「Vidar」マルウェアがマイクロソフトのヘルプファイル悪用
今回は「「Vidar」マルウェアがマイクロソフトのヘルプファイル悪用」についてご紹介します。
関連ワード (セキュリティ等) についても参考にしながら、ぜひ本記事について議論していってくださいね。
本記事は、ZDNet Japan様で掲載されている内容を参考にしておりますので、より詳しく内容を知りたい方は、ページ下の元記事リンクより参照ください。
マルウェア「Vidar」が、MicrosoftのHTMLヘルプファイルを悪用した新たなフィッシングキャンペーンで検出されている。
このスパイウェアは検出されるのを避けるために、「Microsoft Compiled HTML Help」(CHM)ファイルの中に隠れているという。Trustwaveの研究者Diana Lopera氏が米国時間3月24日にブログで明らかにした。
Vidarは、サイバー犯罪者から購入できるWindows向けのスパイウェアで、情報を盗み取ることができる。例えば、OSとユーザーデータ、オンラインサービスや暗号資産(仮想通貨)のアカウント情報、クレジットカード情報などを取得できる。
スパムやフィッシングキャンペーンを通じて展開されるのが一般的だが、研究者らはこれまでに、C++で書かれたこのマルウェアが、ペイパーインストール(pay-per-install)型の「PrivateLoader」や、エクスプロイトキットの「Fallout」を通じて配布されていることも確認した。
Trustwaveによると、Vidarを拡散しているメールキャンペーンの手口は洗練されているとは言い難い。電子メールは一般的な件名で送られ、「request.doc」ファイルが添付されている。これは、実際にはISOディスクイメージファイルだ。

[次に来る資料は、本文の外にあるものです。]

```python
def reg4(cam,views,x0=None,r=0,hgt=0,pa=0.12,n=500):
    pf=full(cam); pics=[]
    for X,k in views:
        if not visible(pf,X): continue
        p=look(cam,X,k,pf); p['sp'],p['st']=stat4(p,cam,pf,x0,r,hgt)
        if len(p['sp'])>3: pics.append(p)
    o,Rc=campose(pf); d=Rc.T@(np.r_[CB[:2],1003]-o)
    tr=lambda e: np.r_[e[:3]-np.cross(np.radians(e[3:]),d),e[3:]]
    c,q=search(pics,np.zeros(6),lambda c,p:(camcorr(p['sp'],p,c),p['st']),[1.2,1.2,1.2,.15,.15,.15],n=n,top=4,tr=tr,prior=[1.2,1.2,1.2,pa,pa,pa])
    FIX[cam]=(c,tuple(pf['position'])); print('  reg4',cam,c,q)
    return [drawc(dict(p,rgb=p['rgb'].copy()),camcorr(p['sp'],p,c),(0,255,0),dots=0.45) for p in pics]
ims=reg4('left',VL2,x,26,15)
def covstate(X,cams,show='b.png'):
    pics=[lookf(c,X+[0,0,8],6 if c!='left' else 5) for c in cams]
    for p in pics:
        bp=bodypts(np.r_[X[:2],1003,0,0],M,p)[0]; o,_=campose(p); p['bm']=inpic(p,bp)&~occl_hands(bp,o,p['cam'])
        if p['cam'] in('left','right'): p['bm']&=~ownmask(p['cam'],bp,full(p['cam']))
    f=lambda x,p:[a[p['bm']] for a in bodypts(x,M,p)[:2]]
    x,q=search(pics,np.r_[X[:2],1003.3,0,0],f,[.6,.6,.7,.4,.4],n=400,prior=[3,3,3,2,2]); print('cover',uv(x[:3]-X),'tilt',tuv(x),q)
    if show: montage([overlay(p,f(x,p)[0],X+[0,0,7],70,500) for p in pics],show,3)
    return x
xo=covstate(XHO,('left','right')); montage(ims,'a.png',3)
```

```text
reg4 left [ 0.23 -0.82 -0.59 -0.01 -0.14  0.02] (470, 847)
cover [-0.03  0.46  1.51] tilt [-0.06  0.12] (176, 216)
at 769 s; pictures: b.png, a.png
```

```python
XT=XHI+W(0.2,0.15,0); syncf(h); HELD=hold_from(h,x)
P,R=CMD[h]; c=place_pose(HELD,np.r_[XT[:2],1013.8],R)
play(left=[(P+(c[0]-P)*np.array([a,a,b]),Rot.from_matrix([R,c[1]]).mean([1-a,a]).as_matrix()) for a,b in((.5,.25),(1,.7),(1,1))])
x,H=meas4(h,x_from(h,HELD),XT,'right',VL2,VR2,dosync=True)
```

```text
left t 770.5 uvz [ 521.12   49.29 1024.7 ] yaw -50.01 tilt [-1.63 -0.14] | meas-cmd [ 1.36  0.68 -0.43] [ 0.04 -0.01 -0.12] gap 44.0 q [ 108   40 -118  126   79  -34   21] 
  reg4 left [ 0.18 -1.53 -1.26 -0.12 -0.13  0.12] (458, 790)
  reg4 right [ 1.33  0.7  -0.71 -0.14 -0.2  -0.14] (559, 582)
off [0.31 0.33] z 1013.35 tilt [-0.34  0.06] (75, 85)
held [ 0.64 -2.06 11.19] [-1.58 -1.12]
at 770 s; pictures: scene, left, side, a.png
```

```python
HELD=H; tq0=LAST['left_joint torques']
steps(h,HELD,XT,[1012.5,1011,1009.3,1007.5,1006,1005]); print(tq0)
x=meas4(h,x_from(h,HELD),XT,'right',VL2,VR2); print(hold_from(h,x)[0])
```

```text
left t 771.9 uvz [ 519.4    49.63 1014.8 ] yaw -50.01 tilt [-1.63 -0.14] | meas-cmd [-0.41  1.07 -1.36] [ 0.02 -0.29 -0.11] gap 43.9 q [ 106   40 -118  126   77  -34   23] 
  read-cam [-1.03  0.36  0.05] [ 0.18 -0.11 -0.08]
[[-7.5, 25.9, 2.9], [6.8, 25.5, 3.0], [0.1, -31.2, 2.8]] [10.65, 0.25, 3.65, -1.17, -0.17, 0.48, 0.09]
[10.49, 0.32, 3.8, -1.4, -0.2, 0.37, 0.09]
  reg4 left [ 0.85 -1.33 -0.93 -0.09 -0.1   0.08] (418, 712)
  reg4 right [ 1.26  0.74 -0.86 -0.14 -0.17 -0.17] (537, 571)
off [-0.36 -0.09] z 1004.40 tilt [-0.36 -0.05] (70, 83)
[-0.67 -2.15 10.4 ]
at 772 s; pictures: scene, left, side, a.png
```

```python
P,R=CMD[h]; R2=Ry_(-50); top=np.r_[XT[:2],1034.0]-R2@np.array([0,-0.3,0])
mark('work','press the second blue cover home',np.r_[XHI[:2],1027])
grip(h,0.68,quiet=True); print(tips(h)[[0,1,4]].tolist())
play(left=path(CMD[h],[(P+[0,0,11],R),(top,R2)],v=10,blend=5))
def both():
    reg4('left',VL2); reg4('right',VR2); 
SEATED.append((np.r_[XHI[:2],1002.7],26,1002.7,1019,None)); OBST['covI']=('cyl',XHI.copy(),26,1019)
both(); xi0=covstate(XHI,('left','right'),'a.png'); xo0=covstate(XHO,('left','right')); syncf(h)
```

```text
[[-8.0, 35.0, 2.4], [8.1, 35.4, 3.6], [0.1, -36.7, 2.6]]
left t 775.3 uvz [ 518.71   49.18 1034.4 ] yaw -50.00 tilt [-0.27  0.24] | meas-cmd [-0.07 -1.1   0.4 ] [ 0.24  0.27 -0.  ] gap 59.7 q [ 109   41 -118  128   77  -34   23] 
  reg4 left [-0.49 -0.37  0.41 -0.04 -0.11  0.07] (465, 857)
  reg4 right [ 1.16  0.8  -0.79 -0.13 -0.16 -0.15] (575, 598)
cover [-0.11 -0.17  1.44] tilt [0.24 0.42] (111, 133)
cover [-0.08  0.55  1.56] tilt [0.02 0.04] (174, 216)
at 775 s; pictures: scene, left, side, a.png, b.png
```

このISOには、Microsoft Compiled HTML Help(CHM)ファイル(pss10r.chm)と、実行ファイル(app.exe)の2つが含まれている。
CHMは、Microsoftのオンラインヘルプファイルの形式だ。ドキュメントやヘルプファイルにアクセスできる。この圧縮されたHTMLフォーマットにはテキスト、画像、表、リンクなどが入っている。実行されれば、「Microsoft Help Viewer」(hh.exe)が主要なCHMオブジェクトを読み込む。
悪意のあるCHMファイルが展開されると、JavaScriptスニペットが隠密にapp.exeを実行する。両方のファイルが同じディレクトリーに配置されていなければならないが、これによりVidarペイロードが実行される可能性がある。
Trustwaveのチームが入手したVidarのサンプルは、マルチプラットフォームに対応したオープンソースSNS「Mastodon」を介して、コマンド&コントロール(C2)サーバーに接続した。そして特定のプロフィールを検索し、ユーザーのプロフィールセクションからC2アドレスを入手している。
その後、マルウェアは自身の構成を設定し、ユーザーデータの取得に取り掛かかれるようになる。Vidarは、さらなるマルウェアのペイロードをダウンロードし、実行することも確認されたという。